Dietro a Plesio Editore ci sono degli amanti dei libri e della letteratura d’evasione dalla voglia di dimostrare che il genere fantastico è e vale molto più di quanto comunemente non si pensi. La casa editrice ambisce a diventare un faro nel mare della letteratura fantastica e a realizzare un prodotto eccellente, curato, amato in ogni fase di lavorazione. Un prodotto per la cui realizzazione non sono stati accettati compromessi, per il cui acquisto un cliente non debba mai dispiacersi. Plesio, inoltre, ha deciso di schierarsi con la trasparenza, il rapporto umano, il lavoro duro, l’originalità e, soprattutto, il coraggio. La filosofia di Plesio è infatti che, in editoria, non si possa  emergere senza coraggio e senza essere i primi investitori dei libri che pubblicheremo.

Indicazioni per l'invio dei testi

Chiunque volesse proporci i suoi testi in valutazione può farlo tramite mail, all’indirizzo manoscritti@plesioeditore.it, avendo cura di inviarci una breve lettera di presentazione, la sinossi del proprio lavoro (non superiore alle 5000 battute) e l’intero elaborato in formato Microsoft Word.

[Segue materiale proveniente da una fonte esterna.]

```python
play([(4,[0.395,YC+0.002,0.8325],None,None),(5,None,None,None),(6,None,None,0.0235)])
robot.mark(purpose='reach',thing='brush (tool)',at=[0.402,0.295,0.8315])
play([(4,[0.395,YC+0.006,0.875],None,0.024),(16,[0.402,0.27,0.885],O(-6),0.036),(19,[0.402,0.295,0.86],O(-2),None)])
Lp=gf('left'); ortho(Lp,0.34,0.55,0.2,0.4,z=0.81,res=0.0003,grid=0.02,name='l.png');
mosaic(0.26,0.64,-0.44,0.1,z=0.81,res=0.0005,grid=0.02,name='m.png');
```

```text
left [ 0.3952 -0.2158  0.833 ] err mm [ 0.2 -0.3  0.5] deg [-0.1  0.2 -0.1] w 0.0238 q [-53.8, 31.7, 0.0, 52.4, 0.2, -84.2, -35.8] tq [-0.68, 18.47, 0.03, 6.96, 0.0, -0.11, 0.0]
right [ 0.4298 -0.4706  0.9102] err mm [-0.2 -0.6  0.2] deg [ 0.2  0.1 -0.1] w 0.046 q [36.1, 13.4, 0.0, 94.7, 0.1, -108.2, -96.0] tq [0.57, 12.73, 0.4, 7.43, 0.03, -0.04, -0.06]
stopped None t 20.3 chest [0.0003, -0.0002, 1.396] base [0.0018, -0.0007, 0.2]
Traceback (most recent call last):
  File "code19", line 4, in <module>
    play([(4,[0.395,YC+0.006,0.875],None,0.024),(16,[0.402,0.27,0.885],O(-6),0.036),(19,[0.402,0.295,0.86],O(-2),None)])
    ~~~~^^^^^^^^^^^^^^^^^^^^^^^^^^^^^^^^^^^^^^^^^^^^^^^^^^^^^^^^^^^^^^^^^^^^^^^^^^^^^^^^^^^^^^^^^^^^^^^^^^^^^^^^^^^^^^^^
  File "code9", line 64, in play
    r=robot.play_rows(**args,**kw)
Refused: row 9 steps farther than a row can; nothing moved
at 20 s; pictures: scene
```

Al momento Plesio non è interessata a valutare raccolte di racconti.

La risposta è garantita in ogni caso e i tempi medi di valutazione delle opere, attualmente, si aggirano attorno ai quattro mesi. Si richiede agli autori, in caso di invii multipli, la correttezza di avvisare nel caso trovassero  altra collocazione editoriale prima di avre ricevuto il responso di Plesio.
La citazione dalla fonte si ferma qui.